The point wasn’t lost on Lindstrom, a 28-year-old West Bloomfield resident who has taught at Doherty for five years. She said that the shirts became so popular with the WBEA that she quickly lost control of orders.

“We all wear our shirts on Fridays,” Lindstrom said. “Some schools wear them twice a week … we started making lanyards, pins, and red ribbons, because it really caught on and the people we met wanted to show their support.”

Walsh still remembers the first Friday that teachers wore the shirts. “It was an amazing experience, where people were smiling and high-fiving,” Walsh said. “We feel like we’ve got a target on our backs and this is a measure of solidarity.”

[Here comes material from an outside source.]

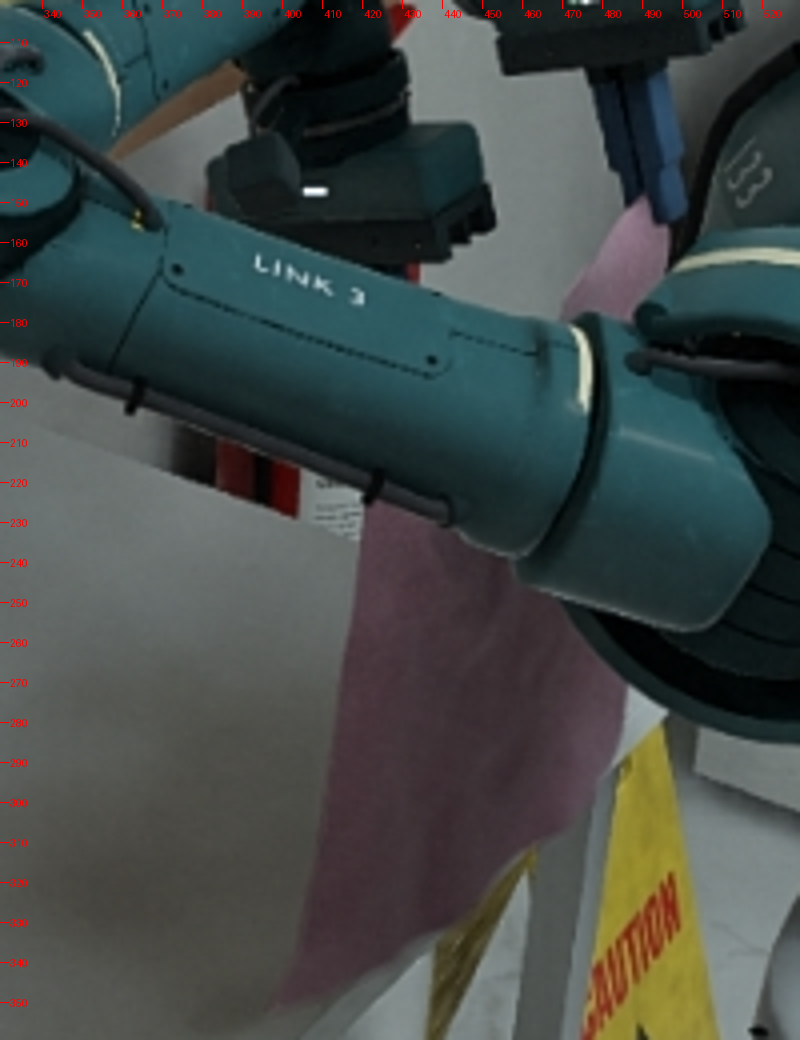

Cyndi Austin, Uniserve director for the Michigan Education Association, has nine years of experience in negotiating contracts on behalf of teachers unions in Michigan. She said that the shirts represent one of several “crisis activities” which can take place when unions feel “attacked.”

“We need to have visibility in public,” Austin said. “The stalemate makes us feel attacked. The superintendent has ‘coffee talks’ to get her message out there, and these are our ways.”

According to Walsh, superintendent JoAnn Andrees has expressed a degree of support for the protest.

“When we started wearing them, (Andrees) complimented our union leaders by saying she’s glad there’s been no impact on classroom learning because of the red shirts,” he said.

Lindstrom agreed that children have not voiced concern with the protest. I had one kid ask one time why are we all in red, he asked if they get them, too,” she said. “I told him, it’s just the teachers showing they’re all working together. It’s not something that comes up in class.”

"It's become routine," Andrees said. "It's only symbolic. It doesn't affect the educational process and it doesn't detract from contract negotiations. Maybe initially it did, but now it's just become part of the landscape."